我覺得最誇張的是有一次朋友打過來,一聽到我的聲音馬上說:啊、媽媽您好,幫我請尤米接一下電話好嗎?我忍不住笑了出來,帶著揶揄的心情回她我就是尤米,你跟我同班了兩三年、認識了五六年,還認不出我嗎?


不過這麼常被誤認也有好處,通常我都能跟老師打過來的家長電話訪談講的很開心,通常在他掛斷之前,完全把我當成了媽媽。

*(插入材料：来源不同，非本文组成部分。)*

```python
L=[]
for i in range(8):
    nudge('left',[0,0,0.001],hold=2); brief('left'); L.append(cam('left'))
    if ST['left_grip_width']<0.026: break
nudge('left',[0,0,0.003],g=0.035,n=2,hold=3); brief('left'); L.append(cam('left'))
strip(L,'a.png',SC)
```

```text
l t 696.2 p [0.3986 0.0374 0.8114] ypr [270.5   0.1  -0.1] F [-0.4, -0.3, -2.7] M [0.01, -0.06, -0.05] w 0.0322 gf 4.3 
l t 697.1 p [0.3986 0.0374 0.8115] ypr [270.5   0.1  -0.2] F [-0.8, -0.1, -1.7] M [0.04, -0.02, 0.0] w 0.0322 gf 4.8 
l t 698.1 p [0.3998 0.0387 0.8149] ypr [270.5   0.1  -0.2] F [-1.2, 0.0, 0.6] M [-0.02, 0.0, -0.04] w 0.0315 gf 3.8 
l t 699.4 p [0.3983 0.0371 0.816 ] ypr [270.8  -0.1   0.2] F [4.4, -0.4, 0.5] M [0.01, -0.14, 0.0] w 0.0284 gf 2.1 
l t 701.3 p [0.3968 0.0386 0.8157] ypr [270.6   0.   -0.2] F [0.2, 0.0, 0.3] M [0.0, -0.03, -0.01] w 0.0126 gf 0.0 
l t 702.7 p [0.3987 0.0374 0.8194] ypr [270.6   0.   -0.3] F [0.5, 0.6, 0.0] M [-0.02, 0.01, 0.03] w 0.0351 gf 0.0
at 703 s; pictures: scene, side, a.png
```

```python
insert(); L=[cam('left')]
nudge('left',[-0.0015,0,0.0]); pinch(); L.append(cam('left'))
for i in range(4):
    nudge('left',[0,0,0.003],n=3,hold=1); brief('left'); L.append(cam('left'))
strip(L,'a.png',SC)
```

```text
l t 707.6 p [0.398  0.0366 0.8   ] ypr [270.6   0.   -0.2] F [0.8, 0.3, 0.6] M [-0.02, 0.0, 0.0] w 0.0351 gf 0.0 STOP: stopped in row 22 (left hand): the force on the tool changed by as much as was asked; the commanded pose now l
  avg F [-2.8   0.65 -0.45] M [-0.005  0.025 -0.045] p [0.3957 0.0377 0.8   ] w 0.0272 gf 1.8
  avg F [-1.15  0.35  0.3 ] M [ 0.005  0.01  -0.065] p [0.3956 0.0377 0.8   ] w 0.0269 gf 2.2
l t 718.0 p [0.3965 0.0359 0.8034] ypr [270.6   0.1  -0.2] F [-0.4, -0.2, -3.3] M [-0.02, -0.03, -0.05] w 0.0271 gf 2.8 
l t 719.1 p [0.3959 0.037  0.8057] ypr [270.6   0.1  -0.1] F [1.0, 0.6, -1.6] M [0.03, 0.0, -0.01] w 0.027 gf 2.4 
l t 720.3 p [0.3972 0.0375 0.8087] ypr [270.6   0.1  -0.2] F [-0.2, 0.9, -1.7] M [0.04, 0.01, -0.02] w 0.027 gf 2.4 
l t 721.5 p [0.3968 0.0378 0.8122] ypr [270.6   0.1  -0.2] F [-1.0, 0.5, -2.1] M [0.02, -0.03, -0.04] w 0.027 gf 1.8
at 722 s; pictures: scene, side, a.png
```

我就這樣和對方對談好段時間。聽著老師抱怨我在安親班都不寫考卷、常常睡覺、調皮搗蛋,我都會用沈重的口吻說:好的老師,我等等就來教訓他。心裡實則想著哼哼再打小報告啊,還跟我說不會講壞話,抓包了吧!


等我寫到一個段落,走去公車亭等公車的時候,天色已經暗了下來,從天明到昏黃、橙紅到暗夜,一天之內彷彿過了四季。


隨意攔下公車,上了車,找了個位子坐下。車身搖晃著,而我亦然,彷彿從夢境、從幻界回到現實,身體跟著暖和了起來。


我回到了原車站,順著站後的棧道走回家,開鎖、進門、開燈,一氣呵成,然後躺在床上看著白晃晃的天花板,什麼也不想,什麼也不做。


我仍舊是我,但內心似乎有哪一塊補起來了。